Programming Languages6 min read

Everyone Should Suffer Through Splitting a String in C

I used to think C was useless. Old, annoying, and designed to make students miserable. Coming from Python and JavaScript, it felt like unnecessary suffering.

Then I tried to split a string in C.

Do you know how insane that is? In Python it's s.split() and you're done. In C, you're suddenly Googling strtok() like your life depends on it. And then you find out strtok() mutates your string, uses internal state, breaks if you're not careful, and absolutely will screw you over if you try to reuse the original string later.

So now you're copying strings, allocating memory, tracking tokens, making sure you don't segfault, and remembering to free everything at the end. Miss one step and the program either crashes or quietly ruins your day.

That's when it hits you: strings in C are not strings. They're just memory. Nothing is safe. Nothing is automatic.

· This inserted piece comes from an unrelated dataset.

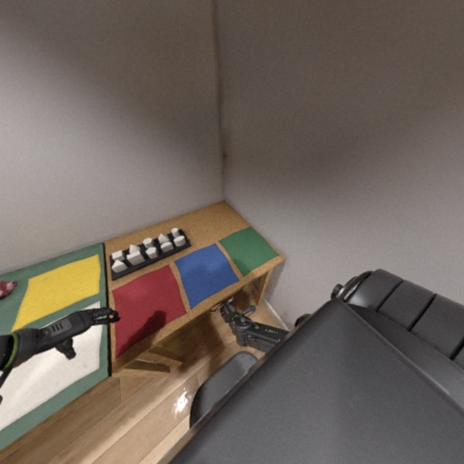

The computer does exactly what you tell it, even if what you told it was stupid.

You can't bullshit your way through C. If you don't understand what you wrote, it shows immediately.

Weirdly, that was the first time I felt like a real programmer. Not a script kid or a framework junkie, but someone actually dealing with how computers work instead of just vibes and abstractions.

I don't write C every day, and I don't want to. But after fighting strtok() and pointers and memory, every other language feels easy. Bugs make more sense. Performance isn't a mystery anymore.

C sucks sometimes. But it teaches you things that stick.

And honestly, everyone should suffer through splitting a string in C at least once.